With a coat of many colours.
I need an accident prone cat like I need a hole in the head, which incidentally is Bears latest affliction.
|Bear in his brief black and white phase|
In his very short life (Bear is only 4 months old) he has been black and white, (this is his original colour). Blue where the front-line took the dye out of his collar, orange where I foolishly emptied the leftover pasta sauce into the bin without checking for small cats first and yellow where I sprayed him with antiseptic after Tilly (18 months and mother to three beautiful kittens) took a chunk out of him for playing kitten skittles.
|Tilly and her babies|
He's also been shut in the door and extricated from behind the Merchants Chest in my dining room when I came home to find a vertical Bear wedged between it and the wall with just a little black and white bottom and a furiously thrashing tail on view.
I guess every household has their fair share of accidents well, EXCEPT the one who apparently doesn't have ANY because I have their share!
The only animal so far to escape this curse is Tilly, she is a sensible cat and doesn't stray far from home (or reside in the bin).
Even the hamster's had a op for a hernia!
|My mate Gus|
I do kind of feel I got my moneys worth with that one though.
I was crouching down holding Gus while the vet administered the aesthetic before removing the bone.
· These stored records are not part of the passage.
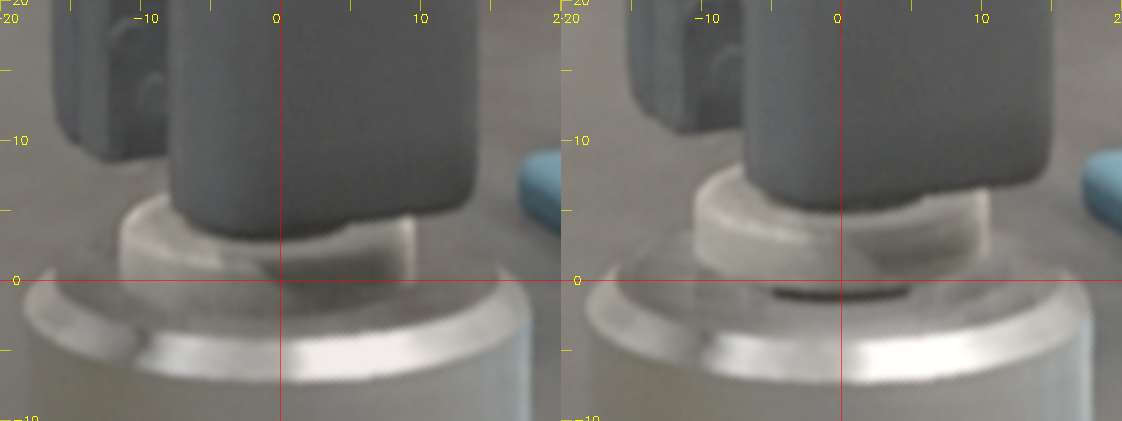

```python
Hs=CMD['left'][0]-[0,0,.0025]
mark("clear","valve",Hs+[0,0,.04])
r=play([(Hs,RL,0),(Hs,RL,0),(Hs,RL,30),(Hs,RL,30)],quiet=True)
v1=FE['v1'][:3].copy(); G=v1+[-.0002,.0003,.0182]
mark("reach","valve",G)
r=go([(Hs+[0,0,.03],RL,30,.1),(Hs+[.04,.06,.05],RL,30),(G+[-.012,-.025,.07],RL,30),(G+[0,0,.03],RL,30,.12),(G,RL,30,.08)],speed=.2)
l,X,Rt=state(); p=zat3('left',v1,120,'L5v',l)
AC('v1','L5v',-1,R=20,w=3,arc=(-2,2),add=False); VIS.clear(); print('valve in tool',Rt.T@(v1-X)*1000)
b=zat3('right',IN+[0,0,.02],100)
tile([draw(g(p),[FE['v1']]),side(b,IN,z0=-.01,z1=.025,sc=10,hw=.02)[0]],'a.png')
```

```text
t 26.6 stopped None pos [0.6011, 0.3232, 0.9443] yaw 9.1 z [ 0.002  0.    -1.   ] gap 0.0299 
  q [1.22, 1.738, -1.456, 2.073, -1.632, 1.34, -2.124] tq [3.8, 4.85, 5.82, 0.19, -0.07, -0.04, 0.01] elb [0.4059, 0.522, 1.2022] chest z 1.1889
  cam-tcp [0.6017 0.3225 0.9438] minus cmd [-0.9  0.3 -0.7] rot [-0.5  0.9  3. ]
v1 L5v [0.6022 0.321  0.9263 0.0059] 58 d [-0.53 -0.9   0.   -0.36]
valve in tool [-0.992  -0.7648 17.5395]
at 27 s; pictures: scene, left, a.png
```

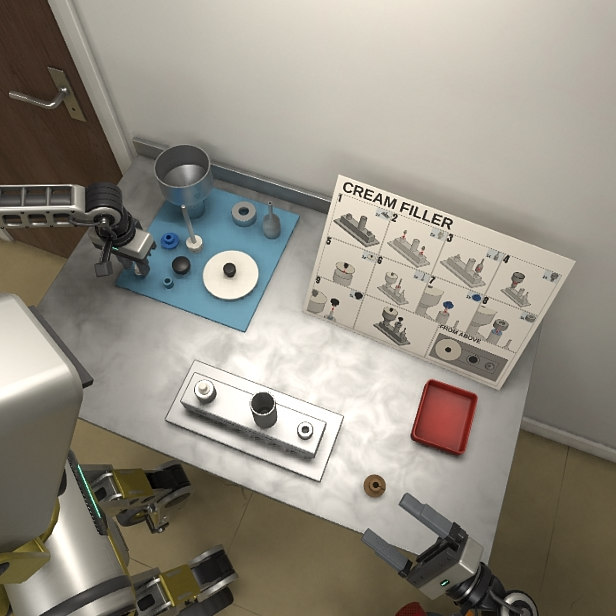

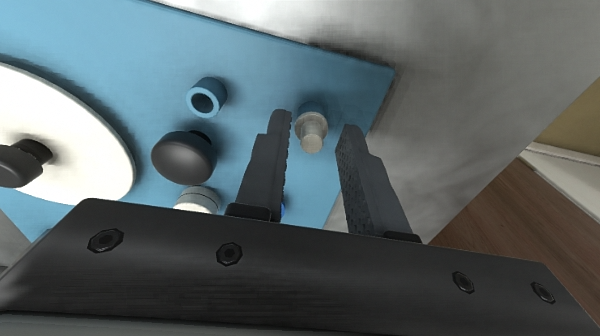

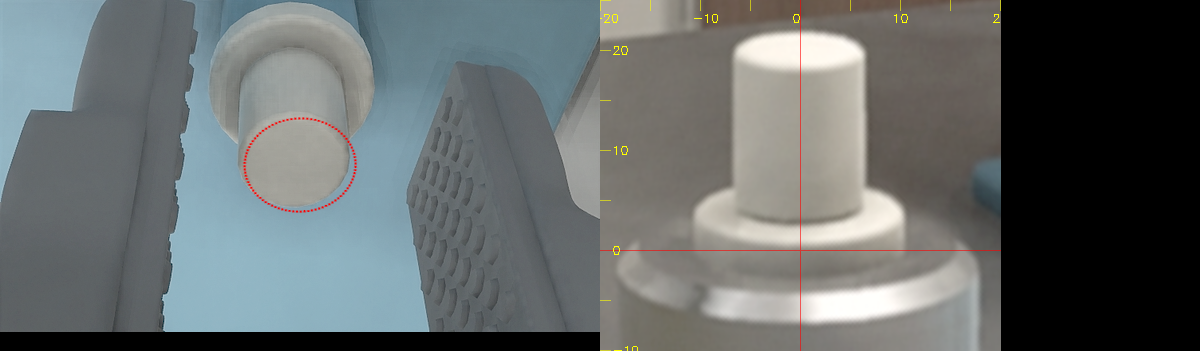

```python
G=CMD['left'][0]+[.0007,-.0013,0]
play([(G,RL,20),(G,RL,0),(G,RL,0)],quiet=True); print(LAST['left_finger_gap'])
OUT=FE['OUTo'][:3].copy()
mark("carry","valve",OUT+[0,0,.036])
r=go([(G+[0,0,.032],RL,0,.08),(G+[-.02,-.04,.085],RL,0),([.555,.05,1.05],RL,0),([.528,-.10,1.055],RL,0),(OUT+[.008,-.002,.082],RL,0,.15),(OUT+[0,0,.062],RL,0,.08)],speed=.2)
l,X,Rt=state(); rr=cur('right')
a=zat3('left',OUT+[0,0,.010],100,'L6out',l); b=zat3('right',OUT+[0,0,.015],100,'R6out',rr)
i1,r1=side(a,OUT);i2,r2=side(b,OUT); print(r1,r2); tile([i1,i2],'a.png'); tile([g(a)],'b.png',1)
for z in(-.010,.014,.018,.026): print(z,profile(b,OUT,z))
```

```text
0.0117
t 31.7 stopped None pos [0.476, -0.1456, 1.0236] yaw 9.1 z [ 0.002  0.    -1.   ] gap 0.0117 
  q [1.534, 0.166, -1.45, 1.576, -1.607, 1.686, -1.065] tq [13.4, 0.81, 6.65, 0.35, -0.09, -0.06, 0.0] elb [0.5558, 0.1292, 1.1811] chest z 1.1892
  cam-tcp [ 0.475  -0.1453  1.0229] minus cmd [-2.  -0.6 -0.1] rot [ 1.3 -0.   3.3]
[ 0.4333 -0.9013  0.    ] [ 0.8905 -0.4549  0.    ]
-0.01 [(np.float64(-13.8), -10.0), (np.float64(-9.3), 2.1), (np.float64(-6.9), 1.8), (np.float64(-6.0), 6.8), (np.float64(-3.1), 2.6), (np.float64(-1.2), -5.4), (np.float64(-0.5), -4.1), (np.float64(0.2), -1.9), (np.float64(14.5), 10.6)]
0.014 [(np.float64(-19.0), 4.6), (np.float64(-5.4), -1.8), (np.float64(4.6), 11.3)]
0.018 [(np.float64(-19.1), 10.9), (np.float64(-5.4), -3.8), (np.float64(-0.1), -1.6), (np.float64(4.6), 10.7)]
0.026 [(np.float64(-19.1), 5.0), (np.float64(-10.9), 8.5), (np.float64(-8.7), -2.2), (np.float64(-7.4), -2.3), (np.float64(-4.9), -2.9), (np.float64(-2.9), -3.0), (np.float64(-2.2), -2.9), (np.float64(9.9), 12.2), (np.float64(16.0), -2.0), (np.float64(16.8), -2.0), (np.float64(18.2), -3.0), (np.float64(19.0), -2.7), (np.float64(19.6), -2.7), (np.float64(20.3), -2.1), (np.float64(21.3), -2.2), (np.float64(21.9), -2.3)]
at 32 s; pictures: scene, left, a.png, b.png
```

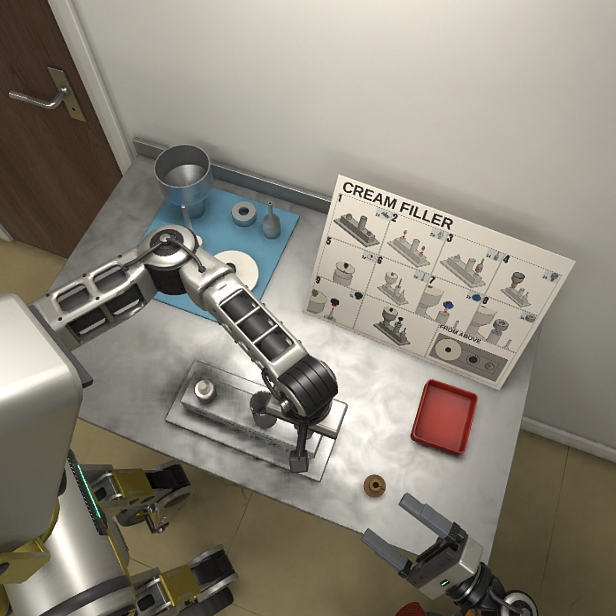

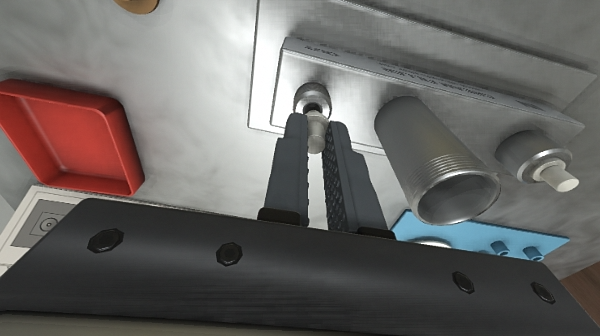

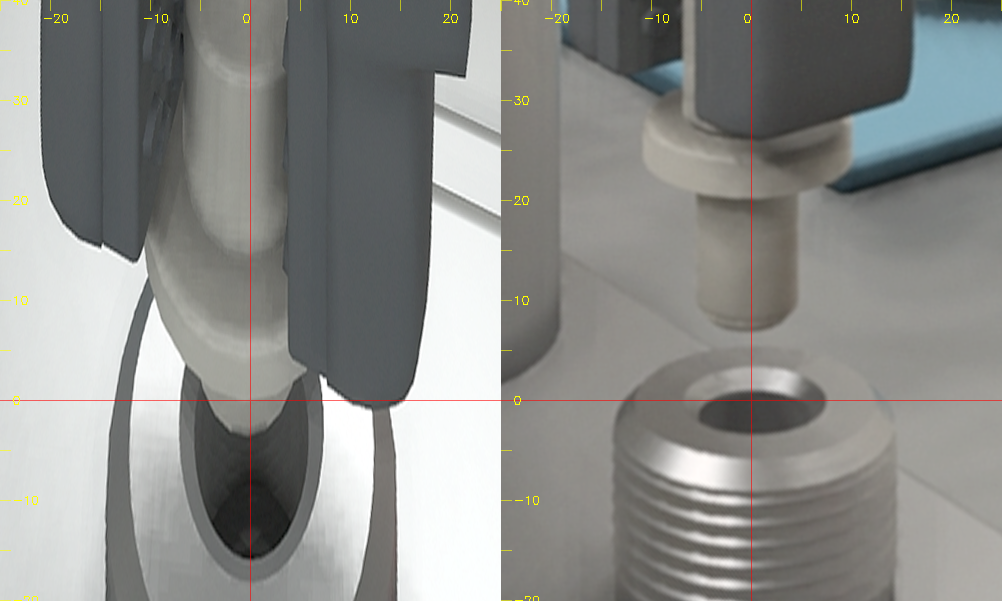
As I stood up my knee dislocated, a not uncommon occurrence since I snapped my knee cap while trying to …...... (well, THAT'S another story!). The vet was somewhat surprise when I collapsed on the floor whimpering in agony. Well, to be honest, I actually collapsed onto his lap as we were all on the floor at that stage.
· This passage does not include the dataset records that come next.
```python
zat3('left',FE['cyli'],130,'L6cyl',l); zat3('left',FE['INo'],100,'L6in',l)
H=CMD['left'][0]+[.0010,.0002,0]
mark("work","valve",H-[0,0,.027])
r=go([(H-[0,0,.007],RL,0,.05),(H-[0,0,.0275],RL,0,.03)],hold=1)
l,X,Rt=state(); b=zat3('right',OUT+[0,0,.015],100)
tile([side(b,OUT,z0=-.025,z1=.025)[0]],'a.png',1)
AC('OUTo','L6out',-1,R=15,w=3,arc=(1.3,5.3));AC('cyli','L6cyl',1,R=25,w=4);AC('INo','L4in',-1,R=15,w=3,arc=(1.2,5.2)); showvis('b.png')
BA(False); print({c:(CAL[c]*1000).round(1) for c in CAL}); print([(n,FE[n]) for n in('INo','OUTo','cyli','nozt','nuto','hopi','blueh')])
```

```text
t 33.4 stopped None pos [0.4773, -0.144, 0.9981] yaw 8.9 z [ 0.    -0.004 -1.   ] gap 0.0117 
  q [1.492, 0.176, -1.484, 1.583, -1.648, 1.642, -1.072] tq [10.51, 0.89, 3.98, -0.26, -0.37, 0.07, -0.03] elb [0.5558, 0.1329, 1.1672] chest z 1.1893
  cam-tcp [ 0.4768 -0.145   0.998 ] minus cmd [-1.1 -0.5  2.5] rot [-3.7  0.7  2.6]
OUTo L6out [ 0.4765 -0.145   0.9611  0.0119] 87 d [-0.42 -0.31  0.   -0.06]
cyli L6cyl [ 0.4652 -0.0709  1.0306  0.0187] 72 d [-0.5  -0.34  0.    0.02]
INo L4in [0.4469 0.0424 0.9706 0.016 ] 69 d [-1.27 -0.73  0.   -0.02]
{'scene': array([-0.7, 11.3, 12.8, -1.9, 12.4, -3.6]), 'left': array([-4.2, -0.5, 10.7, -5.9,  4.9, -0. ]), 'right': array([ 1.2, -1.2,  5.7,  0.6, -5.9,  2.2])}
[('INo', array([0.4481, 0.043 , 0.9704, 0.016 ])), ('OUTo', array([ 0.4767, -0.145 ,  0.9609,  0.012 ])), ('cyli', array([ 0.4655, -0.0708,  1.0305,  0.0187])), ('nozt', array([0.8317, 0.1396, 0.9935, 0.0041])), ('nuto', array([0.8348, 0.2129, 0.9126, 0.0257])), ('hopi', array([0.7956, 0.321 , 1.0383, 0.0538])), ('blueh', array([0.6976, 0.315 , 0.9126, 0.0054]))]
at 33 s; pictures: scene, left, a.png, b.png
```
I'm not sure if his first thought wasn't that this was my slightly strange way of trying to proposition him in an attempt to have the bill reduced.
Anyway, he sorted us both out and waved us off at the door. Poor old Gus staggering about like he'd had one over the eight as the aesthetic wore off. Me trying to hold him up as I hobbled up the road cursing my damn knee. I can only imagine the sight we made for any passers by but frankly, at the time, I really didn't care.
My trips to A&E have been fairly frequent over the years too.
I have two children with matching scars over their left eyebrows and one who's been rushed in with two BB pellet related incidents.
Just in case you think I'm in the habit of shooting Master Mac, neither one was as a result of over zealous parental discipline. I actually have an aversion to all forms of firearm, toy or otherwise (NOT that I categorise BB guns as toys!)
The first time was when Master Mac found a BB pellet, god knows where it had come from. He was about 4 at the time so Miss Mac must have been three.
The first I knew of it was when Miss Mac said her brother had wanted to put it up her nose but she didn't want him too. Good girl I said, so where is it now? He put it in his ear Mummy she replied and it wont come out!
The second time was a couple of months ago at a friends house when he was shot in the eye! Fortunately there hasn't been any permanent damage but we did spend a couple of days in hospital and many weeks of eye drops and visits to the eye clinic.
The waiting around at the hospital tended to get a bit boring so, as a JOKE I suggested we play i spy. I know, not very caring of me ….
Well, it backfired on me, instead of being able to read all the beautiful back issues of House and Home thoughtfully provided by the lovely hospital staff I spent a total of 6 hours trying to guess what it was that began with the letters PS (it was the lady who had walked through the eye clinic wearing purple sandles!).
|Yes I was caught with my arse in the air bending down to do this because|
Master Mac thought this would make an amusing photo!
We did find other ways to amuse ourselves though.